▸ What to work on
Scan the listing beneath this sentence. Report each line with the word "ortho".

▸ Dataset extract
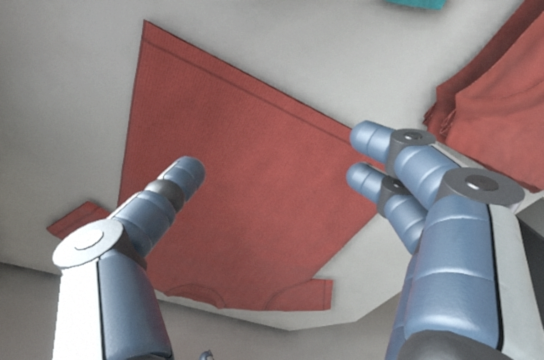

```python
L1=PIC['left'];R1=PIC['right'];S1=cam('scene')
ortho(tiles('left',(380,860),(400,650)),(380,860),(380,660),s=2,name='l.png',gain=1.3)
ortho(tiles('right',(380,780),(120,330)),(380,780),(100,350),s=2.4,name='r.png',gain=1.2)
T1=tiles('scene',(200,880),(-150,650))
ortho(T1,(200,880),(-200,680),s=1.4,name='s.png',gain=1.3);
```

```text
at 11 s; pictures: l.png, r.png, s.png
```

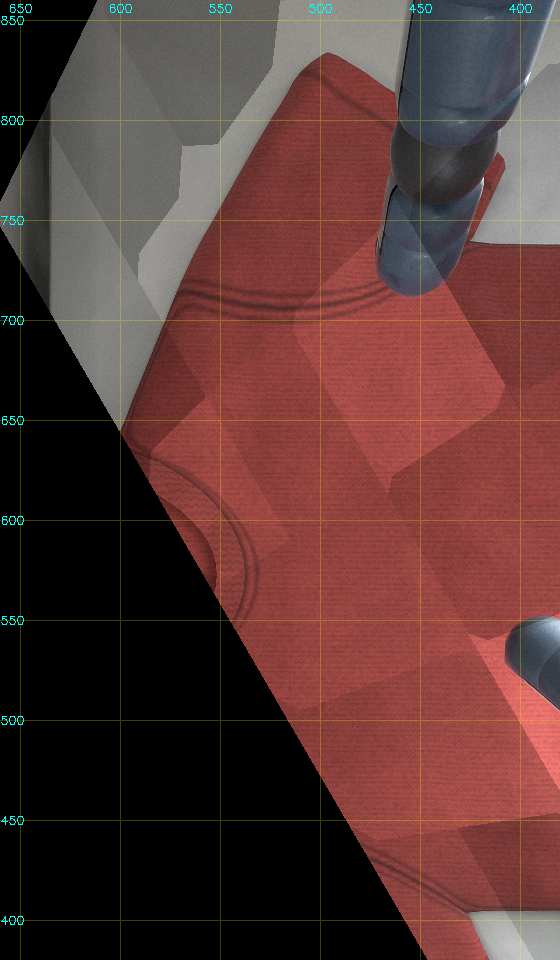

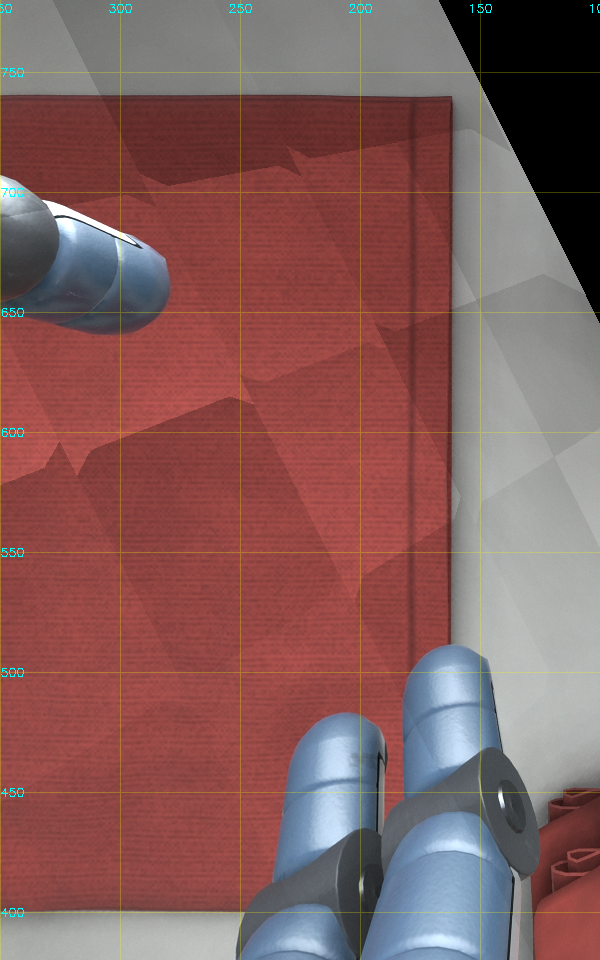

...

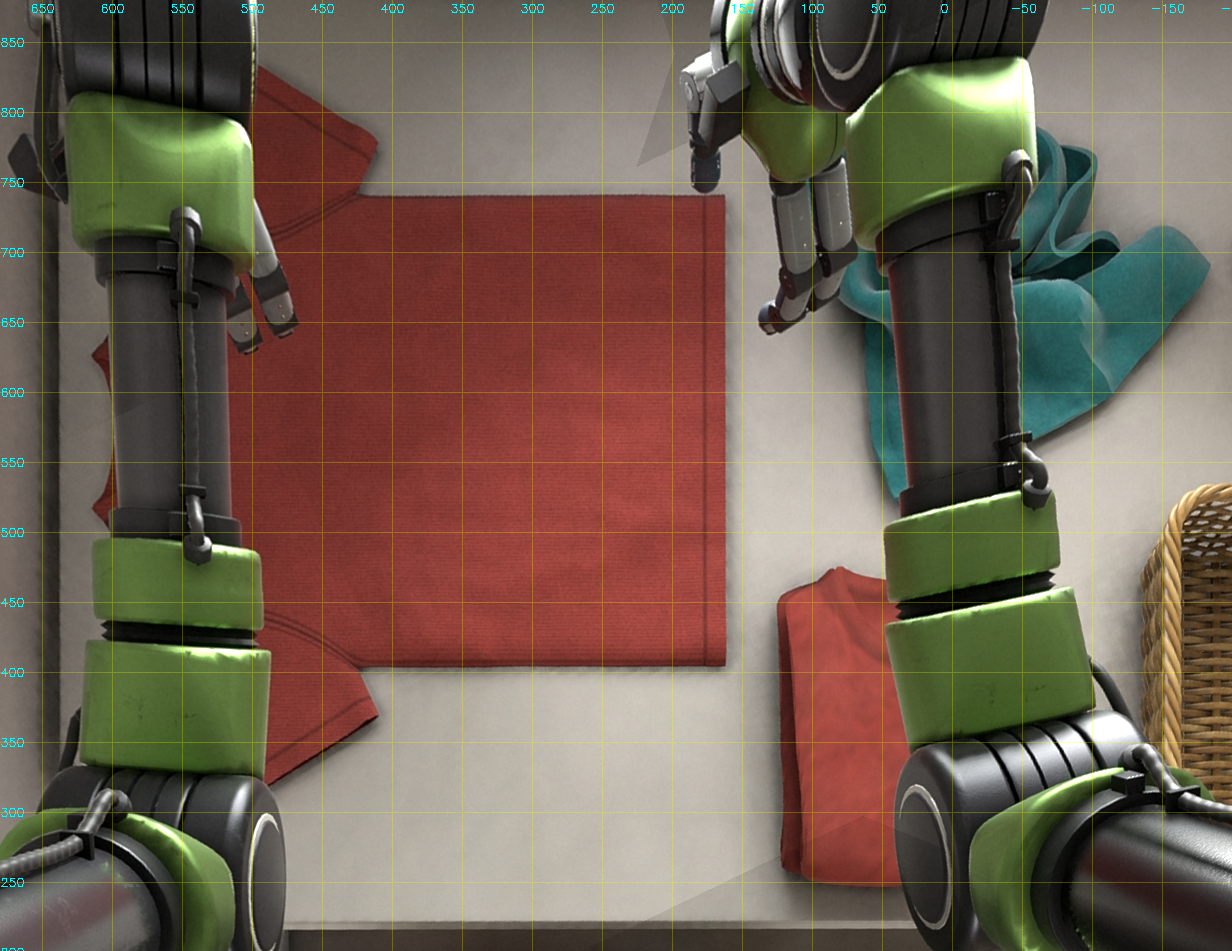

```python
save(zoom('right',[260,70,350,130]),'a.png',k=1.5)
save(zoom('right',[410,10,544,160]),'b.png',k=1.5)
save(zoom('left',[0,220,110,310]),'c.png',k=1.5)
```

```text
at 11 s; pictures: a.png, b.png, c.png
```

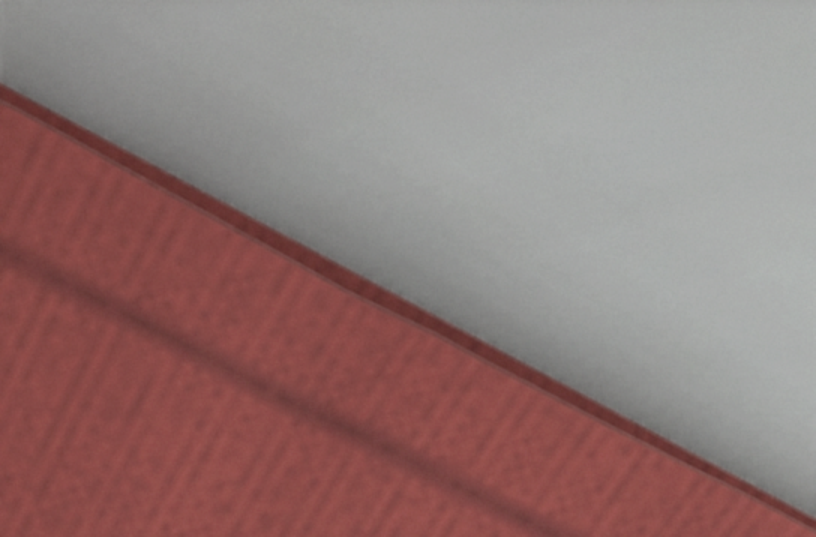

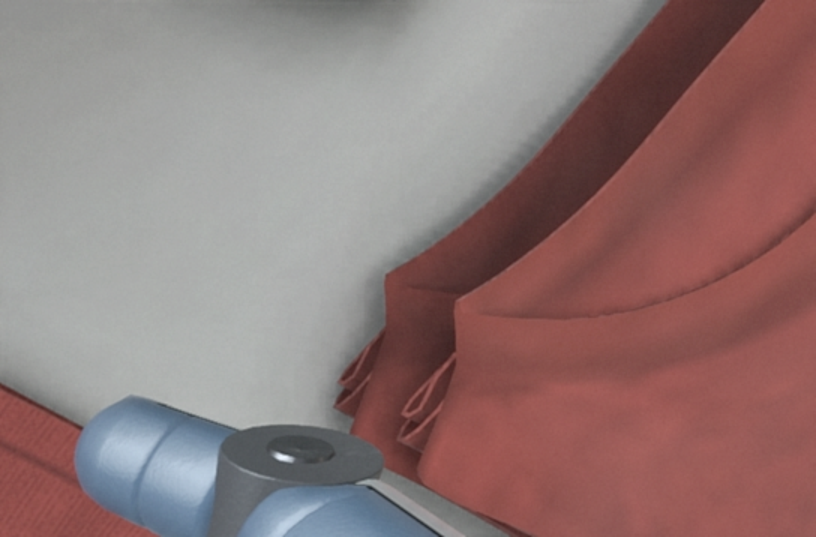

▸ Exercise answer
ortho(tiles('left',(380,860),(400,650)),(380,860),(380,660),s=2,name='l.png',gain=1.3)
ortho(tiles('right',(380,780),(120,330)),(380,780),(100,350),s=2.4,name='r.png',gain=1.2)
ortho(T1,(200,880),(-200,680),s=1.4,name='s.png',gain=1.3);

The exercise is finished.